Stunning results announced this week are prompting a growing chorus of physicists to say that it’s time to declare success in a decades-long quest to make quark-gluon plasma–an extremely hot, dense soup of matter that contains loose fundamental particles known as quarks and gluons (SN: 8/26/00, p. 136: Seeking the Mother of All Matter).
“This really is a decisive moment,” says theorist Miklos Gyulassy of Columbia University. “I feel, at this stage, we’ve actually seen it.”
While mainly theorists take this stand, experimental physicists largely remain cautious.
Theorists have predicted that smashing together heavy atomic nuclei accelerated to nearly the speed of light can create a quark-gluon plasma. The resulting fireballs, which can reach temperatures measured in trillions of degrees, are expected to melt the protons and neutrons that compose ordinary nuclear matter.

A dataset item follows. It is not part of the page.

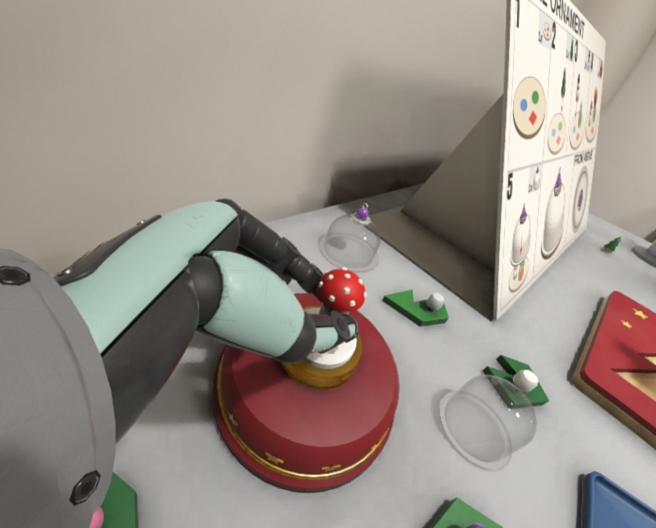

That process would briefly liberate the quarks and gluons that make up protons and neutrons.
Producing a quark-gluon plasma would replay in miniature the critical scene early in the cosmos when the plasma gave birth to ordinary matter, researchers say. Studying the plasma, scientists could expose the fundamental nature of matter and the vacuum that permeates the cosmos.
In experiments conducted earlier this year, physicists at Brookhaven National Laboratory (BNL) in Upton, N.Y., smashed heavy gold nuclei with much lighter nuclei called deuterons–the nuclei of deuterium, a hydrogen isotope. The researchers produced those collisions in the lab’s Relativistic Heavy Ion Collider, or RHIC–a giant device that is now the main tool in the hunt for the quark-gluon plasma.
Creating a quark-gluon plasma wasn’t the aim of these experiments. The goal was to determine whether observations from earlier RHIC experiments could be explained with theories that don’t summon the quark-gluon plasma.
The new gold-deuteron tests focused on jets of particles emanating from the collisions. Jets are produced when two highly energetic quarks bounce off each other. If one or both escape the fireball, they break up into sprays of other particles. Such jets may show up as single bursts or oppositely directed pairs.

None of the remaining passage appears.